Real Estate

Busting out on Third

In a summer leasing market a lot cooler than the temperature, Salesforce.com just signed for a cloud-busting expansion.

The San Francicso-based enterprise cloud-computing firm took 74,349 square feet at TIAA-CREF’s 685 Third Ave. — a mega-jump over the 16,350 square feet it currently has at 2 Grand Central Tower across the street.

The 10-year-lease at 685 Third was negotiated by Cushman & Wakefield’s Gus Field for Salesforce.com and CBRE Group’s Anthony Dattoma, Howard Fiddle, Zachary Freeman and Molly Concannon.

The asking rent was $60 a square foot. The deal was said to include an unspecified tenant-improvement cash allowance.

TIAA bought the then-vacant tower from Pfizer for $190 million two years ago. Freeman said the new landlord swiftly launched a capital-improvements program including a new lobby and elevators and soon, an upgrade of the adjacent plaza as well.

The improvements began drawing office tenants, which now total 226,000 square feet in the 626,000-square-foot address.

Freeman wouldn’t discuss the capital improvement cost but industry sources estimated it at more than $10 million.

Freeman said a crucial part of the new deal was that the owners “respected the tenant’s right to grow,” and that the lease includes significant expansion rights for Salesforce.com within the building.

Salesforce.com calls itself “the trusted leader in cloud computing and CRM [Customer Relationship Management].”

The company’s slogan is, “No hardware. No software. No headaches.”

*

The Meatpacking District has almost no meatpackers left. Could the Diamond District be losing its diamond merchants?

The rise of Extell’s International Gem Tower appears to be a game-changer even before it opens next year, raising property values and altering the chemistry of the famed West 47th Street block between Fifth and Sixth avenues.

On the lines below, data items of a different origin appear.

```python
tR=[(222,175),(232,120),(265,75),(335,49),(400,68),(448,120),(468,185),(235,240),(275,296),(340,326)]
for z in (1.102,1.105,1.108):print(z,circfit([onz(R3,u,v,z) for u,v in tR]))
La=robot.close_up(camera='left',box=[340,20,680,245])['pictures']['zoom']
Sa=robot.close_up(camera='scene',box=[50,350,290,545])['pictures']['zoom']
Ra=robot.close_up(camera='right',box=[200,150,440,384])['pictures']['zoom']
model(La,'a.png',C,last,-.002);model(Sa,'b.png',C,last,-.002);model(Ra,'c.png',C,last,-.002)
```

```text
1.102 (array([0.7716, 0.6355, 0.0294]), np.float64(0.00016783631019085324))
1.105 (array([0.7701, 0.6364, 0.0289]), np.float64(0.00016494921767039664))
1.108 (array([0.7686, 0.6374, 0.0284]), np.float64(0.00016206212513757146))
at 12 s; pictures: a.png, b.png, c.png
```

The three-level, 19,176-square-foot retail space at 15 W. 47th St. — known as The Exchange, one of the largest of the block’s multi-tenant jewelry marts — is up for grabs.

Only new landlord Joseph Chetrit isn’t looking for a new jewelry tenant — but for a bank.

The Exchange has a precious 75 feet of sidewalk frontage. Winick Realty broker Melinda Miller told us, “It’s being marketed to banks or financial institutions only because it’s the best use as there is only one bank servicing the Diamond District on 47th between Fifth and Sixth avenues.

“Extell’s new building also increases the demand for another bank,” she said. “The owners have taken note of the need.”

Chetrit’s plan has The Exchange’s 50-plus merchants scrambling. Although none has yet been evicted, they don’t have leases either — they’ve been month-to-month since their last ones expired in 2008.

Firenze Jewels owner Jeff Levin said, “We’ve been an anchor here for more than 25 years. What’s killing us is the uncertainty.”

Another long-time merchant in The Exchange said he hadn’t been able to get answers from managing agent Drummond & Hill, which didn’t return our call either.

The Gem Tower at 30 W. 47th is conceived as the new home of the global jewelry industry, where companies will buy rather than rent their space.

It’s a crystalline vision amidst weathered and often run-down brick facades, and sidewalks full of increasingly aggressive “We buy diamonds-gold” hawkers.

*

OK, Brookfield — where’s that platform you promised you’d start building at your Manhattan West site?

CEO Ric Clark told us last February that work on the rail yard deck would start in the spring. All that stood in the way, he and company president Dennis Friedrich said, was nailing down fine points of an agreement with Amtrak, which controls the tracks in the yard 65 feet below street level at the five-acre site bounded by Ninth and Tenth avenues and West 31st and 33rd streets.

We gave it big play under the headline, “Manhattan West, On Deck.”

But work has yet to start on the deck, which is central to Brookfield’s plan for three large towers and a big retail component even though it isn’t necessary to support them.

The company declined to comment. But sources familiar with the situation said that, among other things, the new idea of using at least one of the three planned towers for residential rather than commercial — recently raised by Friedrich in an investors’ conference call — has caused Brookfield to “make sure everything’s aligned to accommodate that possibility.”

And, sources said, the Amtrak agreement still isn’t nailed down.

After first announcing its deck plan in 2006, Brookfield has several times told media including The Post it would start building it by various dates, but failed to meet any of the timetables.

Big dreams often take longer than first imagined, and Brookfield can afford to wait — but shouldn’t a giant, publicly traded company be a little more cautious with cheery forecasts it might not be able to meet?